Probiotics are defined by the World Health Organization as “live microorganisms which when administered in adequate amounts confer a health benefit on the host” [168]. Few pathologies have shown benefits from probiotic administration, including decreasing antibiotic-associated diarrhea as well as inflammation from pouchitis in inflammatory bowel disease [169171]. Multiple studies have been conducted to examine the effects of probiotic administration in CD [146158].

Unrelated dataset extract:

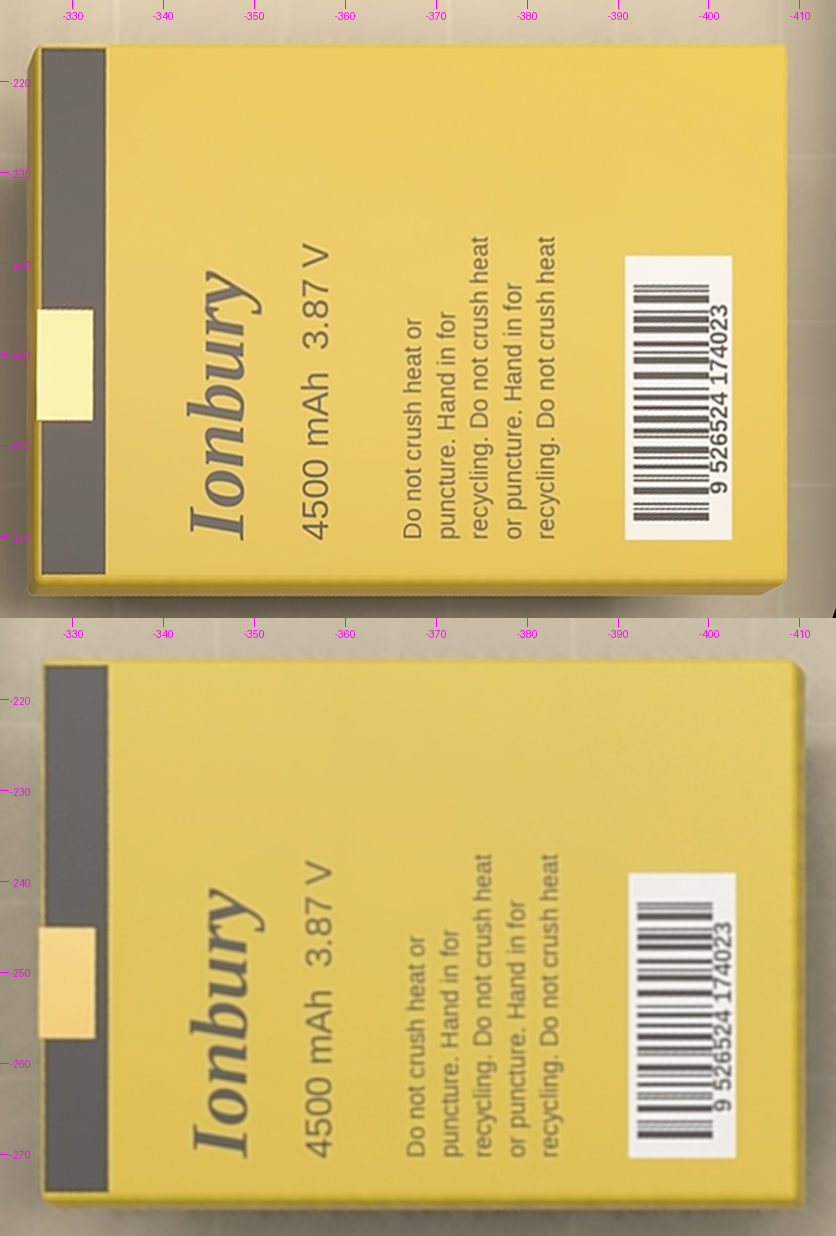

There are a number of preclinical and animal studies of probiotics in CD. Multiple studies have focused on bifidobacteria, which appear to be beneficial in CD. In one study utilizing a murine model of CD, researchers observed a decrease in proinflammatory cytokines such as TNF-alpha with the administration of B. longum CEC 7347 [147]. They also observed a subsequently lower level of damage to jejunal epithelium in these animal models [147]. A separate preclinical study, evaluating this same strain of Bifidobacterium on monocyte-derived dendritic cells, showed a decrease in IFN-production with stimulation from gliadin, as well as an increase in IL-10 release [148]. In another preclinical study, B. longum NCC2705 modulated the immune response through the production of a serine protease inhibitor, which ultimately attenuated the histologic damage with gliadin-administration in NOD/DQ8 mice [149]. B. infantis has shown beneficial effects in CD and has been noted in a preclinical study to decrease Paneth cells based on electronic microscopy of duodenal biopsies of CD patients [153]. Paneth cells play a large role in the innate immune system in response to noxious stimuli, such as gliadin [153,172]. Additional preclinical studies have investigated the role for Lactobacillus as a probiotic in CD. L. casei (in one study, specifically L. casei DN-114001) appears beneficial in CD in several preclinical studies, via mechanisms such as reducing TNF-alpha secretion and decreasing villous blunting [154156]. Additionally, one preclinical study found that the administration of Lactobacillus species degraded gluten peptides and ultimately reduced immunogenicity [157].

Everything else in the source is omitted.